Undergirding those three principles is a deep passion for the local church “I absolutely love the local church. I think it’s a win when my students leave ministry and start serving at a church,” says Westfall. “Getting them to go and launching them is the whole reason we do what we do. We’re a temporary parachurch ministry that is hopefully equipping saints in the church to be the church the rest of their lives…we’re discipling them to send out to be the church anywhere.” In that vein, he’s passionate about partnering with local churches as he launches the new ministry. “I need support from churches and the association,” he says. “I want to know how to partner where it’s a win-win for us, for college students, for churches.”
One of the things that excites Westfall most about college ministry is the opportunity to reach the nations.
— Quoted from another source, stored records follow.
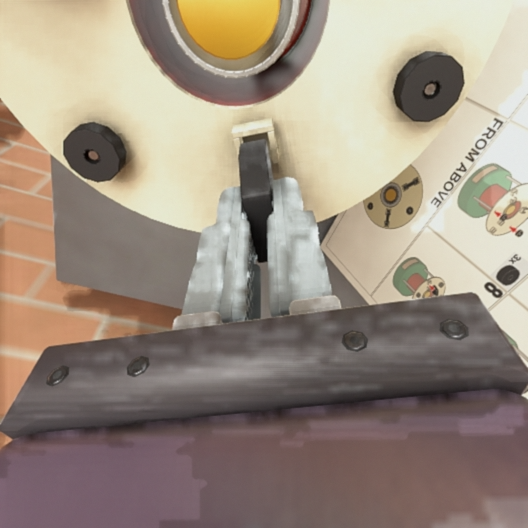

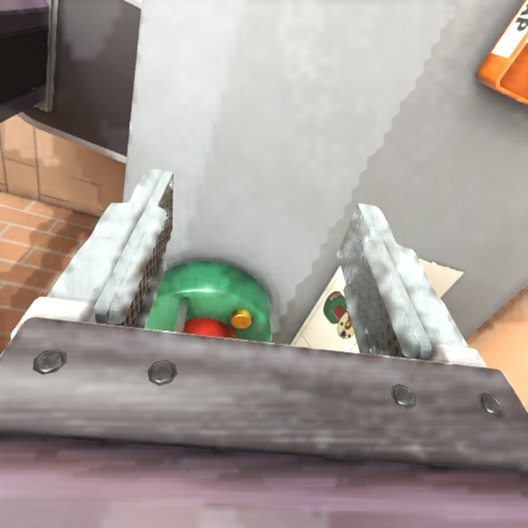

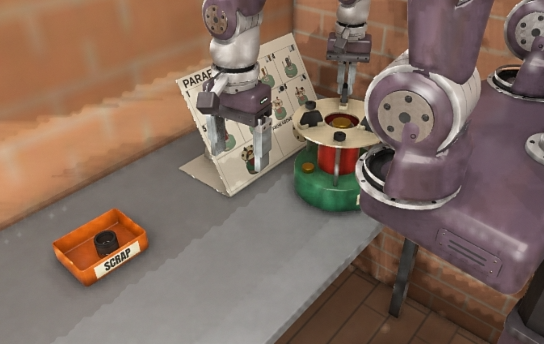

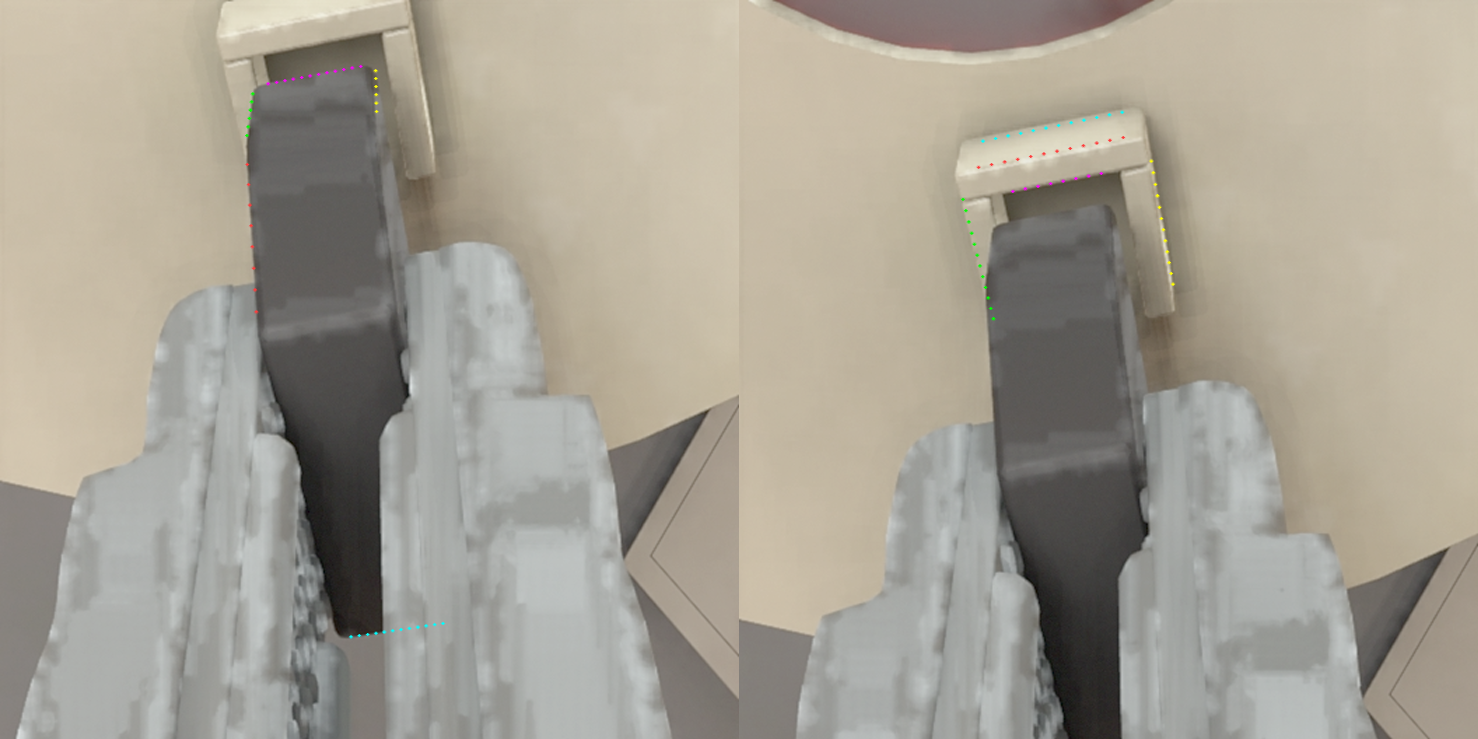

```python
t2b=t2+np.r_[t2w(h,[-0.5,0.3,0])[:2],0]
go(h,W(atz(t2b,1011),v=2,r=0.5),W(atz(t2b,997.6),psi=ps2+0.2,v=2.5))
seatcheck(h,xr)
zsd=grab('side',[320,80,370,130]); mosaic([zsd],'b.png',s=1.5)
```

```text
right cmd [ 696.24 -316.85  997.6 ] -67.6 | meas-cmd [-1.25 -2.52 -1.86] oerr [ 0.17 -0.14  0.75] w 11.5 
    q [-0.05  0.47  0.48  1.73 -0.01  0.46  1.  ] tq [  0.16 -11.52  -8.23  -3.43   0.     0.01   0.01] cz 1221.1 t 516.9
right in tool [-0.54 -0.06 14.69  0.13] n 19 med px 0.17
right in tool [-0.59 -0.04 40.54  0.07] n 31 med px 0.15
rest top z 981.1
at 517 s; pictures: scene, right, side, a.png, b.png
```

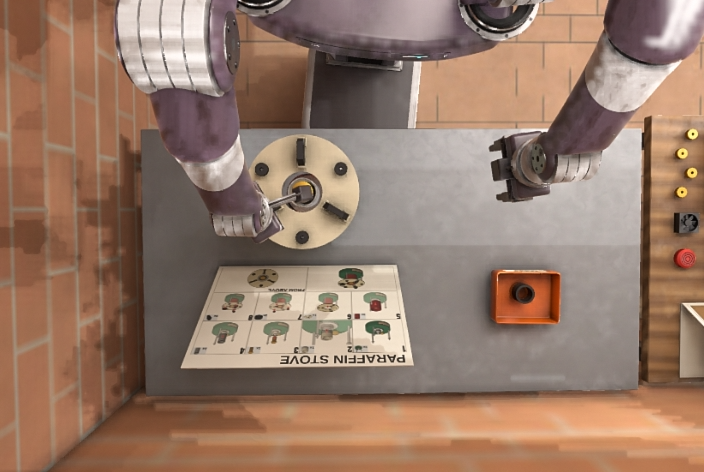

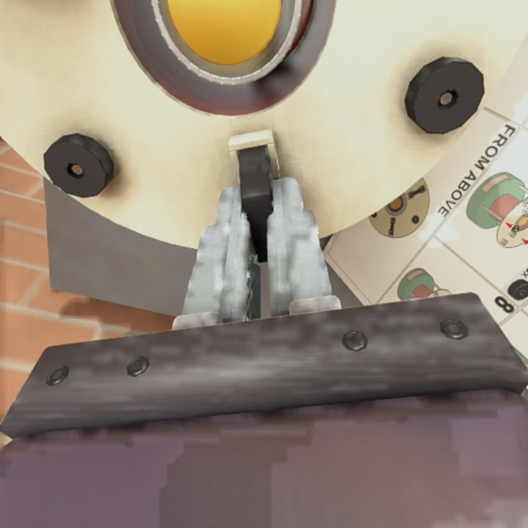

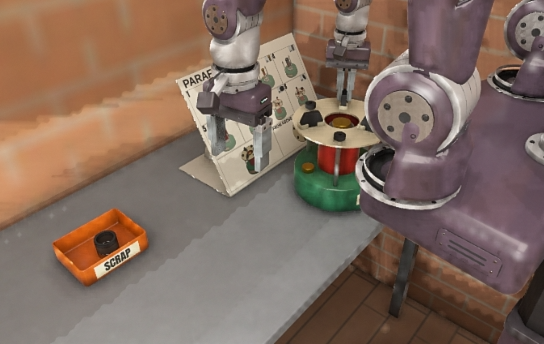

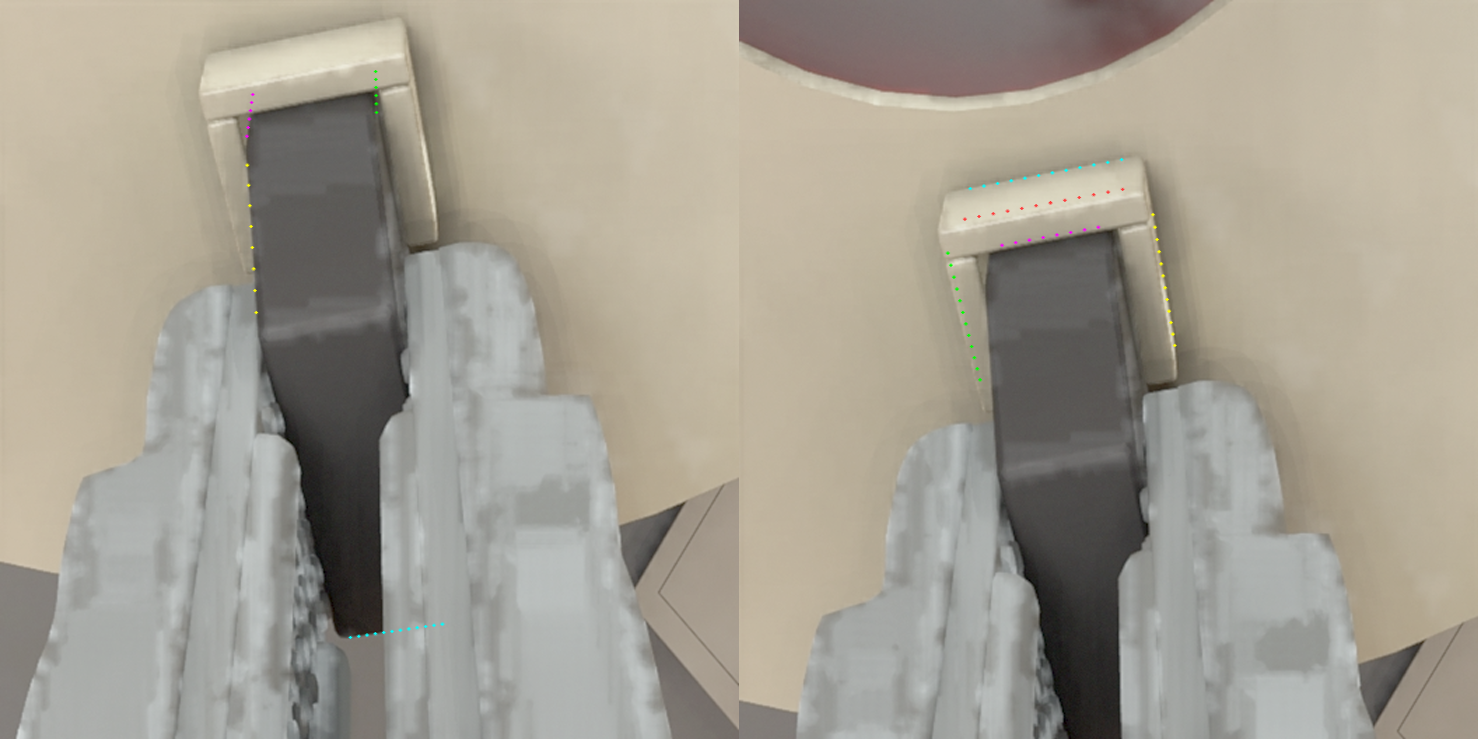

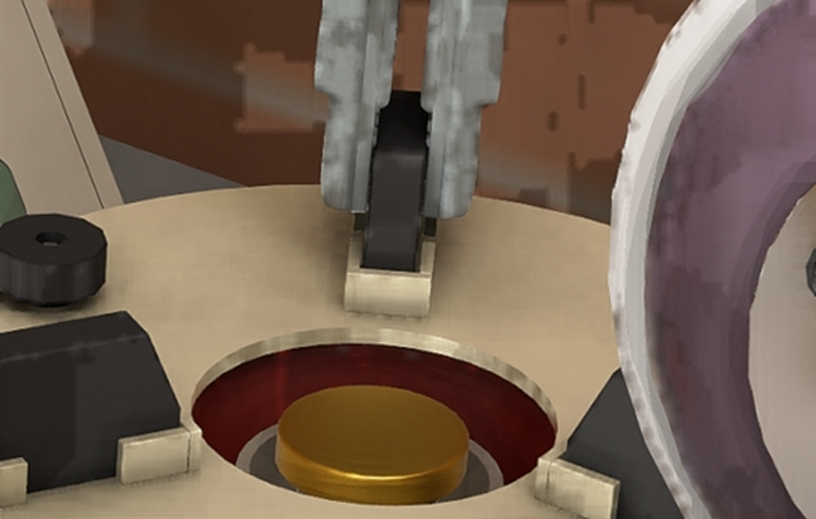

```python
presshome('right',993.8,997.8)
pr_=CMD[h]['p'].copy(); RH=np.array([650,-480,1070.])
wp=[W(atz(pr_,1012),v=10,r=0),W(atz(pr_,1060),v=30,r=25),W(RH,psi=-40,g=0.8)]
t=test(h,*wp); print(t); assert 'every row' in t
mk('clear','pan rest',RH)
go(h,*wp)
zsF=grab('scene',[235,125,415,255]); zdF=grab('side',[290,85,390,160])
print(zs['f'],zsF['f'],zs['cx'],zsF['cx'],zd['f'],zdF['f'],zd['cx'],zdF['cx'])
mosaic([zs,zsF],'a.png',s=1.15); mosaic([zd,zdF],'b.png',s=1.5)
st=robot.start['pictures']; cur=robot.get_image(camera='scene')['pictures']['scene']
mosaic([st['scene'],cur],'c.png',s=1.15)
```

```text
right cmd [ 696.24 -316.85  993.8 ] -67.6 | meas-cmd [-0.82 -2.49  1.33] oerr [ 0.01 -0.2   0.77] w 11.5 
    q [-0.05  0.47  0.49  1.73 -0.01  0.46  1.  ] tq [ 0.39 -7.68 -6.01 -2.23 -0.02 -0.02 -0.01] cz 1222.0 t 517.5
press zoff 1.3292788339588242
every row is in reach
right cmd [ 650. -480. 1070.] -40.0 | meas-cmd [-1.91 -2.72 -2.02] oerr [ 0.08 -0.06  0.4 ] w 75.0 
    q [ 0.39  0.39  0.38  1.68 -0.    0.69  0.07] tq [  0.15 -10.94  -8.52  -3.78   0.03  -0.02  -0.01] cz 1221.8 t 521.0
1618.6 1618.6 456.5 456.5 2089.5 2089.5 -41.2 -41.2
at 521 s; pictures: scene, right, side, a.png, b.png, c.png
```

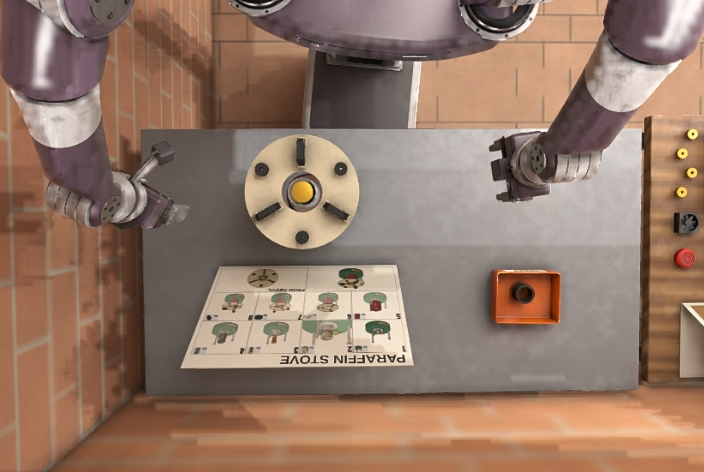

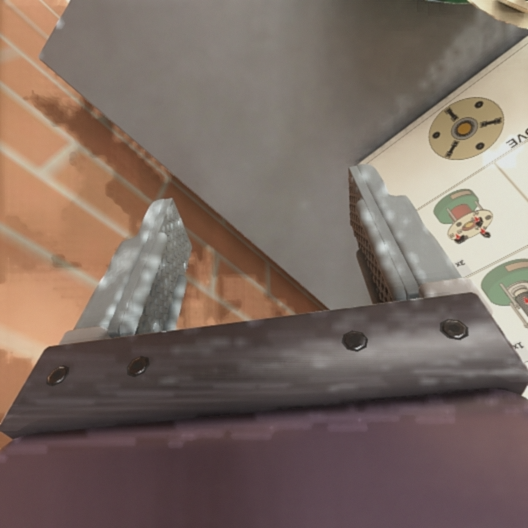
His youth groups always reached unchurched teens, but they still generally looked like whatever town the church was in. “Here we’re so diverse, Mizzou is so diverse,” he says. “ I love the fact that we get to have them for this little bit of time, and they could go back to Nepal to an unreached 10/40 window and engage their people with the gospel.”
As for what motivates him to keep pouring into college students, first a MO Valley and now at Mizzou, “life change is a huge motivator,” he says. “My life is devoted to this people group…I’m living every day to engage college students.”